Lunetten is a neighbourhood in the southeastern part of the city of Utrecht, which has approximately 12,000 inhabitants. It is mainly a residential area, since there is no significant industry present.

Lunetten has a network of alleyways connecting the inner courtyards of the urban blocks. These create a child-friendly neighbourhood with many playing spots. There are also many sports facilities within and around Lunetten.

Lunetten is surrounded by major railroads and highways. To cope with the noise and pollution a park was created to surround and insulate the neighbourhood.

==History==
Lunetten was constructed as an urban experiment mostly during the late 1970s and 1980s. It was designed and planned by a combination of students of architecture and urban planning and the then foreseen future inhabitants.
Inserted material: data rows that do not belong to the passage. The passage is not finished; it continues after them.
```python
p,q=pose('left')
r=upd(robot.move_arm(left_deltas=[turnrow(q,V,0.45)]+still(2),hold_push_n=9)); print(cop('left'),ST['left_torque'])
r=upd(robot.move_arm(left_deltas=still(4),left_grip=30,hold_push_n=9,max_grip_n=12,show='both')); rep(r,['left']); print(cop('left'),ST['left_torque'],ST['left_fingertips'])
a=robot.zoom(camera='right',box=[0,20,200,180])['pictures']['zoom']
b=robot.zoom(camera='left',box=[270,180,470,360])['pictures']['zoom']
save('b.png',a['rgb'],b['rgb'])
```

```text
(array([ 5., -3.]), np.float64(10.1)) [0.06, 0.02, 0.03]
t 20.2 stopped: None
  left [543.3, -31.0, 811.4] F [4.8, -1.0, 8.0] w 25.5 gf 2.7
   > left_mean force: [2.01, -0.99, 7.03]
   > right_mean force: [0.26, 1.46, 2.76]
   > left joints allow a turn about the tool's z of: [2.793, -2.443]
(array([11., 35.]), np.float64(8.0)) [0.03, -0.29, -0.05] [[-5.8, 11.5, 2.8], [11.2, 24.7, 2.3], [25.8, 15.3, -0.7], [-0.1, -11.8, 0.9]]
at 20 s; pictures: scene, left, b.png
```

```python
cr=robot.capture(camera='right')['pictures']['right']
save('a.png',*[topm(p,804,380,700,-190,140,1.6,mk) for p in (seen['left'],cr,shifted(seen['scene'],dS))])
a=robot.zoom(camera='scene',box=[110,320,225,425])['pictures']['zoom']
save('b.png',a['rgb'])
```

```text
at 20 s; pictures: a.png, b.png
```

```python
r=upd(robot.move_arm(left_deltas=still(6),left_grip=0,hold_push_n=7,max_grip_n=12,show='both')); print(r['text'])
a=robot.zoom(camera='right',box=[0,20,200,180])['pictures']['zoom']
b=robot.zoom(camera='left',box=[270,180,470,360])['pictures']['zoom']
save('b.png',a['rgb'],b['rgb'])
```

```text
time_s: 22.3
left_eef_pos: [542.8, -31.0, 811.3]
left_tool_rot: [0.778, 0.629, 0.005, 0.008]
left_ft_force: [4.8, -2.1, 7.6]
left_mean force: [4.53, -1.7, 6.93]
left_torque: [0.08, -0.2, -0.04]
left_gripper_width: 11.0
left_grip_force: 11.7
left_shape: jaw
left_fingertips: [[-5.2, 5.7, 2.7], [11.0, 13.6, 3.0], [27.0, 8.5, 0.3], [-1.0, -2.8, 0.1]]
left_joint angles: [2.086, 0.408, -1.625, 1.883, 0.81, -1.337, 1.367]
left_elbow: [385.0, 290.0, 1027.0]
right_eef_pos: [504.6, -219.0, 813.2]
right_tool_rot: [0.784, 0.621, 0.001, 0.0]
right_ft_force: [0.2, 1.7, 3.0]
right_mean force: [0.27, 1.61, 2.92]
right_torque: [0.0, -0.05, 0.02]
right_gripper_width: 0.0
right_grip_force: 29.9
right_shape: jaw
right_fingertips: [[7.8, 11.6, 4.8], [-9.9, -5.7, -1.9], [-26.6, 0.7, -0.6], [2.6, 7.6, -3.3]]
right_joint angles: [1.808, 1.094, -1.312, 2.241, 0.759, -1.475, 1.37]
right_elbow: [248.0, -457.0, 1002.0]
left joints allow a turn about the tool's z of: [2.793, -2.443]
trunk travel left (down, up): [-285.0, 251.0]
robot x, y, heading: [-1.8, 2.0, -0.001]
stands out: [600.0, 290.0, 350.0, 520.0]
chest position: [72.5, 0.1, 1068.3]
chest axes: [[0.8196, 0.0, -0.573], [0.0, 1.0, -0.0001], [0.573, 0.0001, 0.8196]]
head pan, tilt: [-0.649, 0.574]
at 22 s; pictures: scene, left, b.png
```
A result of this was the use of a ring-road with many circular bifurcations running back onto themselves or with dead ends. In Dutch this is called a Bloemkoolwijk ("Cauliflower-neighbourhood"). This urban setup results in the whole neighbourhood becoming like a single living street, much like a distinct village within a city.

Lunetten has the longest (140 meters) lightweight bridge in the world with a weight of 400 tonnes (the Viaduct Nieuwe Houtenseweg). This was constructed on the A27 over the weekend of 3 and 4 March 2012.